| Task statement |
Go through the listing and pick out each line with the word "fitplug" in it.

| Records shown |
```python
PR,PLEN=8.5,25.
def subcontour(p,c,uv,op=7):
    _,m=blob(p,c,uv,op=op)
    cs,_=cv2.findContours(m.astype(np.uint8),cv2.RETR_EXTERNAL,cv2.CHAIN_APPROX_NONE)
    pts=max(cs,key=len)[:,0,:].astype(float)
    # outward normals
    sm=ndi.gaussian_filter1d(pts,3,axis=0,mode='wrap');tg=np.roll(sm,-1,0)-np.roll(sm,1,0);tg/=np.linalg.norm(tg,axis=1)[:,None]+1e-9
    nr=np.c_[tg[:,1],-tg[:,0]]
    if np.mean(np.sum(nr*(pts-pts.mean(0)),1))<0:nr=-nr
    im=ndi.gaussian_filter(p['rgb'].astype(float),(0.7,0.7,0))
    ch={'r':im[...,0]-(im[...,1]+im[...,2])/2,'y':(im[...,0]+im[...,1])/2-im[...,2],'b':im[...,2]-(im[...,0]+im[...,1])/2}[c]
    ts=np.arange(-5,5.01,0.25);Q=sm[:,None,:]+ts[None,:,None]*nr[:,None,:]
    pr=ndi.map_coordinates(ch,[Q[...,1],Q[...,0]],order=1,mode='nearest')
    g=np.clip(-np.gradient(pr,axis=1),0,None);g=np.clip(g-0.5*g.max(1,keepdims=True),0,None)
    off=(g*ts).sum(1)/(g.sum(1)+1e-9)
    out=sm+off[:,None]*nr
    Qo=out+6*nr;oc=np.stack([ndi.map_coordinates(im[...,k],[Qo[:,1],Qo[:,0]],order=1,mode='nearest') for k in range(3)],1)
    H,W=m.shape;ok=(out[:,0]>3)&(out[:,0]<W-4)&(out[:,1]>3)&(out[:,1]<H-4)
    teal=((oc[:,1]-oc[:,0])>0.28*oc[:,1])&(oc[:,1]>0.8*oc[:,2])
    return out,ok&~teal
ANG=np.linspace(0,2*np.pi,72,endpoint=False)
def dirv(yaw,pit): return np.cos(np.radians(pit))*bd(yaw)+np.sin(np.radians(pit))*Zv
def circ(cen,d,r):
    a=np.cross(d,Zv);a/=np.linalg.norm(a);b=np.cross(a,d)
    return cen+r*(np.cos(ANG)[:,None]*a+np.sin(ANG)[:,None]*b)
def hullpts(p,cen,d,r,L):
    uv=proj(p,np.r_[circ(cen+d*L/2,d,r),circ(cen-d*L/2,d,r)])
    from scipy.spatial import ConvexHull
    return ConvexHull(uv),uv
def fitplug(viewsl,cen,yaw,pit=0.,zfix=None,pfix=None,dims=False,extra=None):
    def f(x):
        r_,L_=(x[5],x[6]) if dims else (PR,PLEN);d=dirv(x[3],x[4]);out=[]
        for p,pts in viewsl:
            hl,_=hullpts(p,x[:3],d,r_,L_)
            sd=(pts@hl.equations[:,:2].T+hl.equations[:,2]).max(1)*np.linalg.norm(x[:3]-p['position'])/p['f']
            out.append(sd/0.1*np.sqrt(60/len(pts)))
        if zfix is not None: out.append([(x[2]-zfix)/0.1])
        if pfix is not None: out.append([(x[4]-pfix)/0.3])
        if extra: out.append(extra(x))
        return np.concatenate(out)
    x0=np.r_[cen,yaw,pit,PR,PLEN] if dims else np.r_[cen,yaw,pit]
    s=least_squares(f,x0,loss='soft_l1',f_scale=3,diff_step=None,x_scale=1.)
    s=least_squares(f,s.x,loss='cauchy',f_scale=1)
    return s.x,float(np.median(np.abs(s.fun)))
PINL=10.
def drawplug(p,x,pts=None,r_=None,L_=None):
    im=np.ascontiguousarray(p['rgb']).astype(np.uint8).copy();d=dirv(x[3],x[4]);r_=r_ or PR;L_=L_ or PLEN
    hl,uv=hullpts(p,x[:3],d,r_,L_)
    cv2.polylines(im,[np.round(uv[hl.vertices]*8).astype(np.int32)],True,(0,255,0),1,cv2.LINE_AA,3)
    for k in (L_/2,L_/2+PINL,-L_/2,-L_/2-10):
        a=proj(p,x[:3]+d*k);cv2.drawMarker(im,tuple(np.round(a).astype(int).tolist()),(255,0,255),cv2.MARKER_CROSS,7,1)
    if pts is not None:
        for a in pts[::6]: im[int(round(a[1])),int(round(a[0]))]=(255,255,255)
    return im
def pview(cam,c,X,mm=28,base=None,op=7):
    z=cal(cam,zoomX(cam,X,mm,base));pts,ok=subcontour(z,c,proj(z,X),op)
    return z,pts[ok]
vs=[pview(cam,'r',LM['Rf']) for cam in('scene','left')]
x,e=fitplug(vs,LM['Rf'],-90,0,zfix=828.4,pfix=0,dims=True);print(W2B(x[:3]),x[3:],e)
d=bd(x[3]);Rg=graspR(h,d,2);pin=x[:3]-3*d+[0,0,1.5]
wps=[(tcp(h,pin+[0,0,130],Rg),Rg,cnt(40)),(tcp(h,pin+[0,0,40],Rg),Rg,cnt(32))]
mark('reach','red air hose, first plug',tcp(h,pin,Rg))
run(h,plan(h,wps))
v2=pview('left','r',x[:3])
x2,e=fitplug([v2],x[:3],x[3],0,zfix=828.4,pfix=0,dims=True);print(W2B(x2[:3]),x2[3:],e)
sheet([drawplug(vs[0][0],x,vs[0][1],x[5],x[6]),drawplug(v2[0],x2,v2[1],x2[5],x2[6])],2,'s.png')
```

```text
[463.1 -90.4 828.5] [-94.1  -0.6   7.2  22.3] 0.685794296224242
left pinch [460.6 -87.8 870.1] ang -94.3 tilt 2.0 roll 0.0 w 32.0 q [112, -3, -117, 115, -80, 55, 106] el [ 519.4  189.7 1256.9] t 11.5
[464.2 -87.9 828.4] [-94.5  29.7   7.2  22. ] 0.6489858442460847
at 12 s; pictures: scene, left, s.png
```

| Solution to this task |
def fitplug(viewsl,cen,yaw,pit=0.,zfix=None,pfix=None,dims=False,extra=None):
x,e=fitplug(vs,LM['Rf'],-90,0,zfix=828.4,pfix=0,dims=True);print(W2B(x[:3]),x[3:],e)
x2,e=fitplug([v2],x[:3],x[3],0,zfix=828.4,pfix=0,dims=True);print(W2B(x2[:3]),x2[3:],e)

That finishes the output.